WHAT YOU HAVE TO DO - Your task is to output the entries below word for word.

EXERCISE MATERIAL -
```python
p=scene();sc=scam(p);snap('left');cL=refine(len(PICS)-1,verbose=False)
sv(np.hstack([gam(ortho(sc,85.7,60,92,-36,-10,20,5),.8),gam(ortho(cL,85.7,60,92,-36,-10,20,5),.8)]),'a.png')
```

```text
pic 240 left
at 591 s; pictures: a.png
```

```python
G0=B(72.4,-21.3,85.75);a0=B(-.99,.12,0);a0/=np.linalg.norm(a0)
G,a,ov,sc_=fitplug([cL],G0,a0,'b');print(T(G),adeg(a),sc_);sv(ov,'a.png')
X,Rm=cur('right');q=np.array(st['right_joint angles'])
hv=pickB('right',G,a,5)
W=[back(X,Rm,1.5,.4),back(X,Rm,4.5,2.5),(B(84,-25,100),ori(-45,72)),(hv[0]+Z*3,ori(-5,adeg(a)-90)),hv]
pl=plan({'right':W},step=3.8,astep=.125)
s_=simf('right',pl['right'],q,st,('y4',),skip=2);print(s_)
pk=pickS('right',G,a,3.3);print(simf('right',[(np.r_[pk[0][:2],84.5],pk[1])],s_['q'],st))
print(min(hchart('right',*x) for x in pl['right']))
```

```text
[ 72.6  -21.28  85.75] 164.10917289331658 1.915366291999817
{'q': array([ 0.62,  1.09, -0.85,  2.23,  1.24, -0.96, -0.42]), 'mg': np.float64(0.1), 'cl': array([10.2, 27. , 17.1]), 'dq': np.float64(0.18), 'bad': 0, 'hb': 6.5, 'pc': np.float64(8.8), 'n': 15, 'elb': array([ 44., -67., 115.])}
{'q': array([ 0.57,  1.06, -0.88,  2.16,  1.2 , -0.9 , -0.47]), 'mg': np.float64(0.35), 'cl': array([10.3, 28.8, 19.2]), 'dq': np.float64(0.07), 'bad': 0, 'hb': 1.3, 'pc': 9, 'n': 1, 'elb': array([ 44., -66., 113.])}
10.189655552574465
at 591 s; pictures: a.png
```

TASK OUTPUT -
```python
p=scene();sc=scam(p);snap('left');cL=refine(len(PICS)-1,verbose=False)
sv(np.hstack([gam(ortho(sc,85.7,60,92,-36,-10,20,5),.8),gam(ortho(cL,85.7,60,92,-36,-10,20,5),.8)]),'a.png')
```

```text
pic 240 left
at 591 s; pictures: a.png
```

```python
G0=B(72.4,-21.3,85.75);a0=B(-.99,.12,0);a0/=np.linalg.norm(a0)
G,a,ov,sc_=fitplug([cL],G0,a0,'b');print(T(G),adeg(a),sc_);sv(ov,'a.png')
X,Rm=cur('right');q=np.array(st['right_joint angles'])
hv=pickB('right',G,a,5)
W=[back(X,Rm,1.5,.4),back(X,Rm,4.5,2.5),(B(84,-25,100),ori(-45,72)),(hv[0]+Z*3,ori(-5,adeg(a)-90)),hv]
pl=plan({'right':W},step=3.8,astep=.125)
s_=simf('right',pl['right'],q,st,('y4',),skip=2);print(s_)
pk=pickS('right',G,a,3.3);print(simf('right',[(np.r_[pk[0][:2],84.5],pk[1])],s_['q'],st))
print(min(hchart('right',*x) for x in pl['right']))
```

```text
[ 72.6  -21.28  85.75] 164.10917289331658 1.915366291999817
{'q': array([ 0.62,  1.09, -0.85,  2.23,  1.24, -0.96, -0.42]), 'mg': np.float64(0.1), 'cl': array([10.2, 27. , 17.1]), 'dq': np.float64(0.18), 'bad': 0, 'hb': 6.5, 'pc': np.float64(8.8), 'n': 15, 'elb': array([ 44., -67., 115.])}
{'q': array([ 0.57,  1.06, -0.88,  2.16,  1.2 , -0.9 , -0.47]), 'mg': np.float64(0.35), 'cl': array([10.3, 28.8, 19.2]), 'dq': np.float64(0.07), 'bad': 0, 'hb': 1.3, 'pc': 9, 'n': 1, 'elb': array([ 44., -66., 113.])}
10.189655552574465
at 591 s; pictures: a.png
```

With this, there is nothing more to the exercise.